Critique : Belle toujours

Jean-Noël Nicolau | 5 avril 2007
Jean-Noël Nicolau | 5 avril 2007

En signant une coda au Belle de jour de Luis Buñuel, Manoel de Oliveira (98 ans au moment du tournage) réalise un pur fantasme de cinéma qui parvient à éviter tous les pièges d'une démarche aussi prétentieuse. En un tout petit plus d'une heure, le metteur en scène portugais cisèle un post-scriptum doucement cynique et d'une cruauté enjouée. Les deux héros du film de Buñuel ont tant vieilli que leurs archétypes se sont effondrés sur eux-mêmes.
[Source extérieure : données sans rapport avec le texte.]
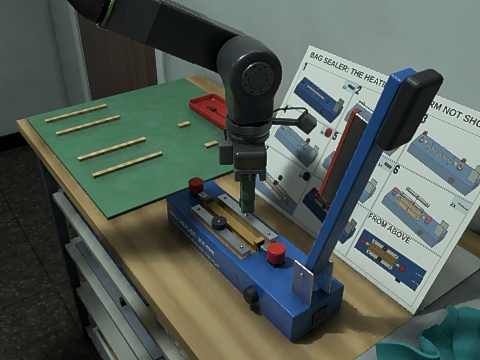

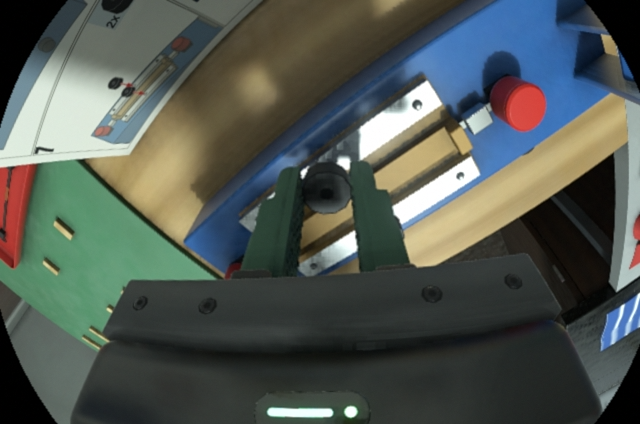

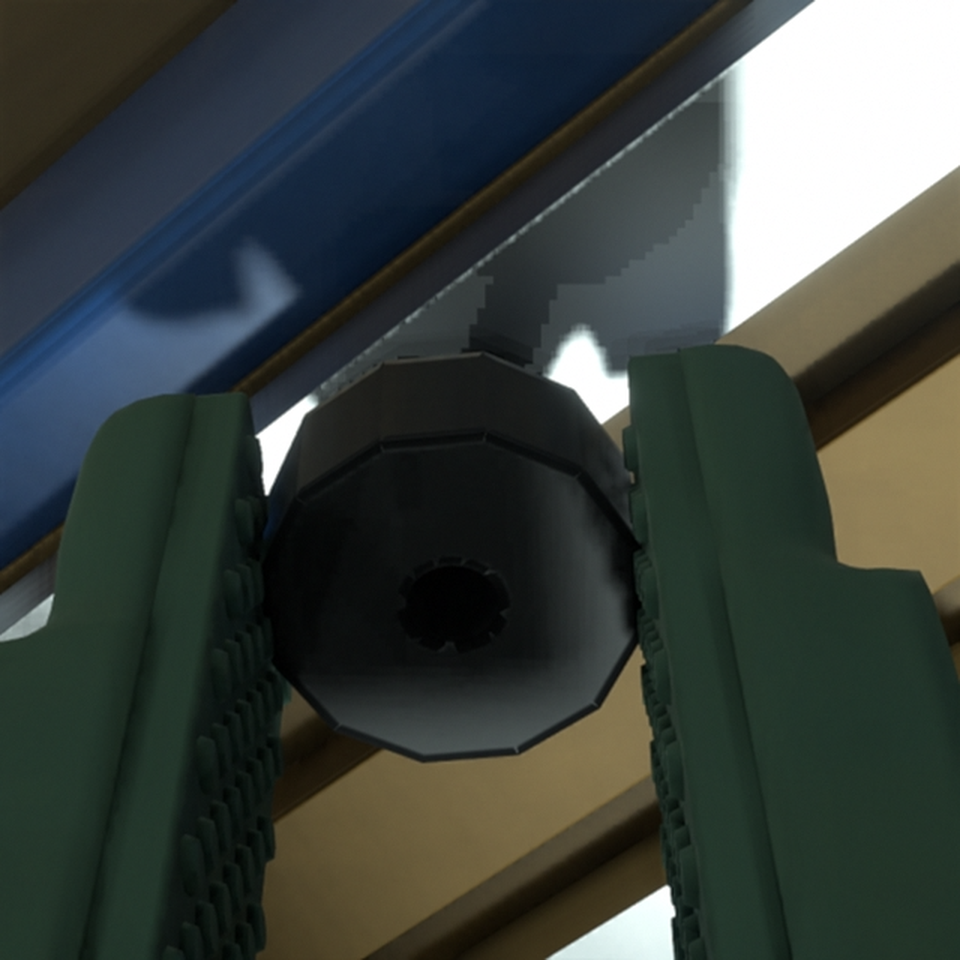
Il ne reste plus que le radotage alcoolisé de Michel Piccoli (formidable) et la vindicte coupable de Bulle Ogier (qui remplace Deneuve). Les excès sadomasochistes de Belle de jour ne sont que des ombres, des gimmicks (la boîte qui bourdonne, un coq de la période mexicaine...) et surtout des dialogues un peu creux, un peu faux, récités dans un bar improbable ou dans un restaurant au luxe comique. Belle toujours tutoie le sublime dans ses moments de silence ou lorsque les images supplantent la parole.

 

Durant la majeure partie du film, Piccoli erre dans Paris, un souvenir le hante, s'accroche à son existence devenue fantomatique. Le plaisir de faire une nouvelle fois souffrir la femme qui l'obsédait, c'est un dernier acte de perversion raffinée. La scène du dîner est comme accélérée au-delà du réalisme, pour mieux s'effacer dans la pénombre des bougies qui meurent. Ce crépuscule des êtres, quand la fiction atteint son point limite et que le « chef-d'œuvre » ne peut plus être complété, flirte avec le génie. Oliveira, humblement, avec humour, préfère disparaître à son tour et renonce à se proclamer l'égal de Buñuel. Cette modestie dans l'apothéose est la plus grande réussite de Belle toujours, qui s'affirme comme une rêverie sur pellicule, du genre qu'affectionnait tant le réalisateur de Viridiana.